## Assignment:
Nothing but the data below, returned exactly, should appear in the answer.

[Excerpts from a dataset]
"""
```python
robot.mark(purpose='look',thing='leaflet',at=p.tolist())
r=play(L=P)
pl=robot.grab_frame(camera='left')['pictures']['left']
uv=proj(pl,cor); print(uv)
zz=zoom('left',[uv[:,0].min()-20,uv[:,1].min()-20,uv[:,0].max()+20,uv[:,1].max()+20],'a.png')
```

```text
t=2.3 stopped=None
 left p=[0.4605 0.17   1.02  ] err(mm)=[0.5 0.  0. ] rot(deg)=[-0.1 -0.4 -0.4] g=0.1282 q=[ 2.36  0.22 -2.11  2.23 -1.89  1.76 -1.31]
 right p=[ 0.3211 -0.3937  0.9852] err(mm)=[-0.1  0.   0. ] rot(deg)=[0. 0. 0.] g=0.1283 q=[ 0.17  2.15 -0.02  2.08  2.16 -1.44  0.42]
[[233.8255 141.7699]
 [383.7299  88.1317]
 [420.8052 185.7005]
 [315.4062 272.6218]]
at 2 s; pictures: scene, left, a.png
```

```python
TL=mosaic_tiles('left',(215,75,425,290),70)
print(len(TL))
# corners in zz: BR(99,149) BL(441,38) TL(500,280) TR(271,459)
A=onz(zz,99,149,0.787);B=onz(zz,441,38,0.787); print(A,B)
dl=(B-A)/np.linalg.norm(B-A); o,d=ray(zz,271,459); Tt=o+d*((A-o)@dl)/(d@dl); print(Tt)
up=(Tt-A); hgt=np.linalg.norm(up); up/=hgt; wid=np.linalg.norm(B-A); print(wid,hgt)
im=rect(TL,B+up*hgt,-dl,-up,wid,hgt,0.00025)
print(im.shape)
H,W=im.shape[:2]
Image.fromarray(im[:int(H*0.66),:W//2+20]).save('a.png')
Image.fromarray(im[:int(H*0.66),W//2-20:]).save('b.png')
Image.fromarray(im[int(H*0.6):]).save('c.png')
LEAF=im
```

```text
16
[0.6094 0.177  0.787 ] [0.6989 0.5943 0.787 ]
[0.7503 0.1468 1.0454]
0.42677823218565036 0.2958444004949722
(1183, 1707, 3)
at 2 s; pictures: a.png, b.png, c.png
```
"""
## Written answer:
```python
robot.mark(purpose='look',thing='leaflet',at=p.tolist())
r=play(L=P)
pl=robot.grab_frame(camera='left')['pictures']['left']
uv=proj(pl,cor); print(uv)
zz=zoom('left',[uv[:,0].min()-20,uv[:,1].min()-20,uv[:,0].max()+20,uv[:,1].max()+20],'a.png')
```

```text
t=2.3 stopped=None
 left p=[0.4605 0.17   1.02  ] err(mm)=[0.5 0.  0. ] rot(deg)=[-0.1 -0.4 -0.4] g=0.1282 q=[ 2.36  0.22 -2.11  2.23 -1.89  1.76 -1.31]
 right p=[ 0.3211 -0.3937  0.9852] err(mm)=[-0.1  0.   0. ] rot(deg)=[0. 0. 0.] g=0.1283 q=[ 0.17  2.15 -0.02  2.08  2.16 -1.44  0.42]
[[233.8255 141.7699]
 [383.7299  88.1317]
 [420.8052 185.7005]
 [315.4062 272.6218]]
at 2 s; pictures: scene, left, a.png
```

```python
TL=mosaic_tiles('left',(215,75,425,290),70)
print(len(TL))
# corners in zz: BR(99,149) BL(441,38) TL(500,280) TR(271,459)
A=onz(zz,99,149,0.787);B=onz(zz,441,38,0.787); print(A,B)
dl=(B-A)/np.linalg.norm(B-A); o,d=ray(zz,271,459); Tt=o+d*((A-o)@dl)/(d@dl); print(Tt)
up=(Tt-A); hgt=np.linalg.norm(up); up/=hgt; wid=np.linalg.norm(B-A); print(wid,hgt)
im=rect(TL,B+up*hgt,-dl,-up,wid,hgt,0.00025)
print(im.shape)
H,W=im.shape[:2]
Image.fromarray(im[:int(H*0.66),:W//2+20]).save('a.png')
Image.fromarray(im[:int(H*0.66),W//2-20:]).save('b.png')
Image.fromarray(im[int(H*0.6):]).save('c.png')
LEAF=im
```

```text
16
[0.6094 0.177  0.787 ] [0.6989 0.5943 0.787 ]
[0.7503 0.1468 1.0454]
0.42677823218565036 0.2958444004949722
(1183, 1707, 3)
at 2 s; pictures: a.png, b.png, c.png
```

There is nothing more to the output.